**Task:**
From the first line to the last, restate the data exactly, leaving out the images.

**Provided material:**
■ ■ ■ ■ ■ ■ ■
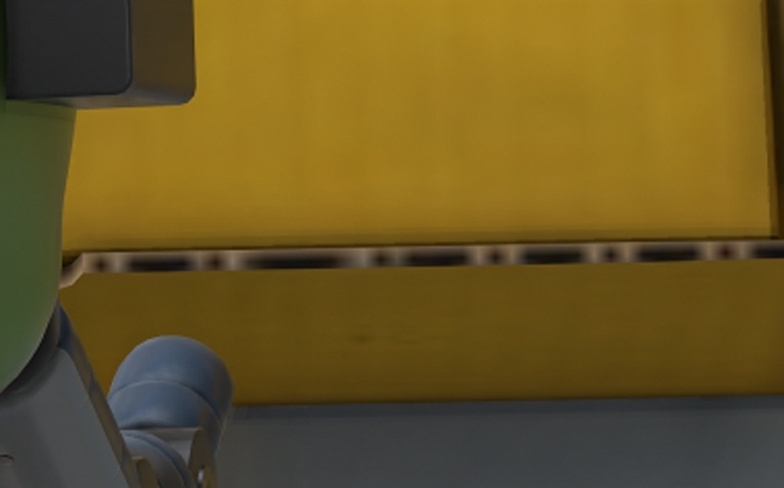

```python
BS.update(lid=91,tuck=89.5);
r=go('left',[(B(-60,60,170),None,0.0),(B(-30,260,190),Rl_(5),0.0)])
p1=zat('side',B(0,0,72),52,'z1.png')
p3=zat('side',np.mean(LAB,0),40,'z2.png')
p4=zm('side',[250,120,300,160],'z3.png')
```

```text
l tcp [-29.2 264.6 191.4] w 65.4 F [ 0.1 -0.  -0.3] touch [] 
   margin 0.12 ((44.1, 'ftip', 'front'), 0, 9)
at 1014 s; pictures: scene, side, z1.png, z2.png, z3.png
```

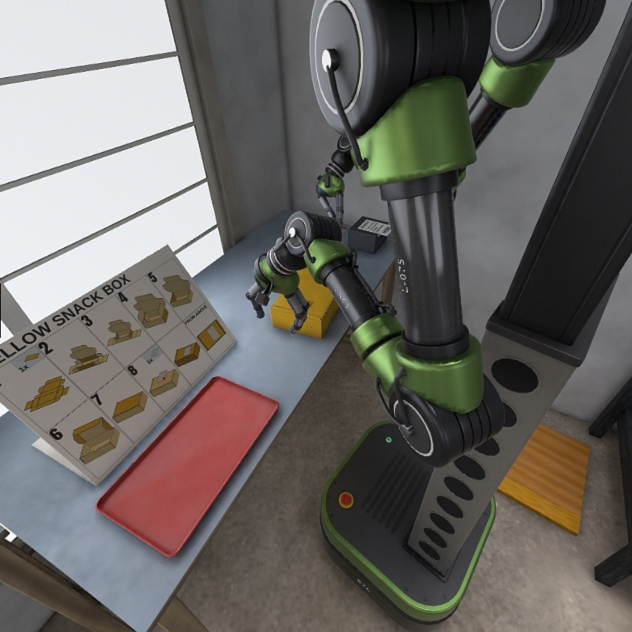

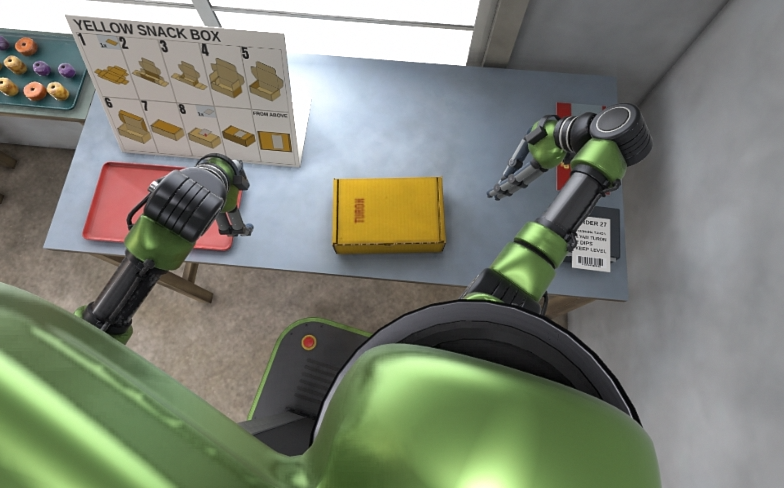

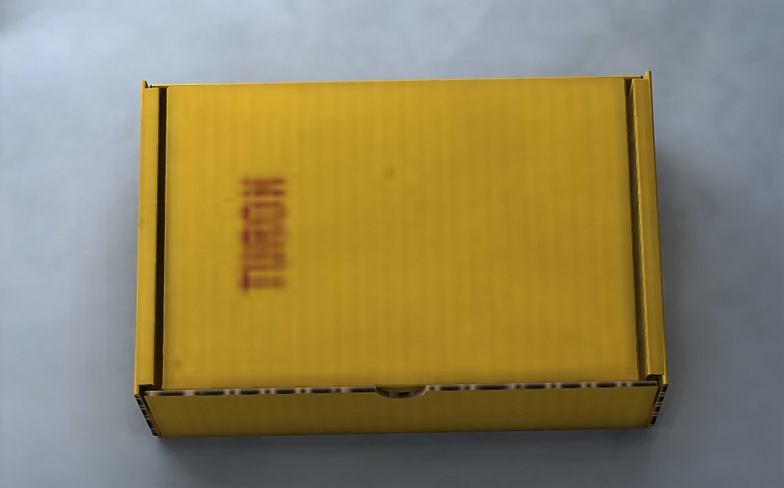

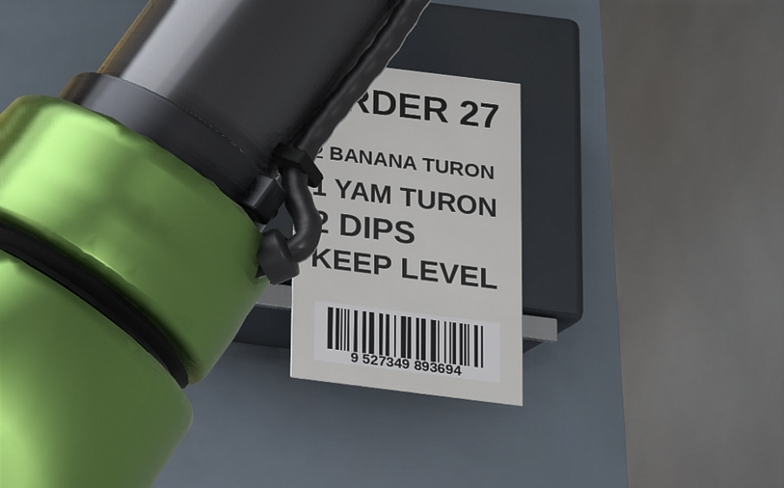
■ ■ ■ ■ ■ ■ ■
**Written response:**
```python
BS.update(lid=91,tuck=89.5);
r=go('left',[(B(-60,60,170),None,0.0),(B(-30,260,190),Rl_(5),0.0)])
p1=zat('side',B(0,0,72),52,'z1.png')
p3=zat('side',np.mean(LAB,0),40,'z2.png')
p4=zm('side',[250,120,300,160],'z3.png')
```

```text
l tcp [-29.2 264.6 191.4] w 65.4 F [ 0.1 -0.  -0.3] touch [] 
   margin 0.12 ((44.1, 'ftip', 'front'), 0, 9)
at 1014 s; pictures: scene, side, z1.png, z2.png, z3.png
```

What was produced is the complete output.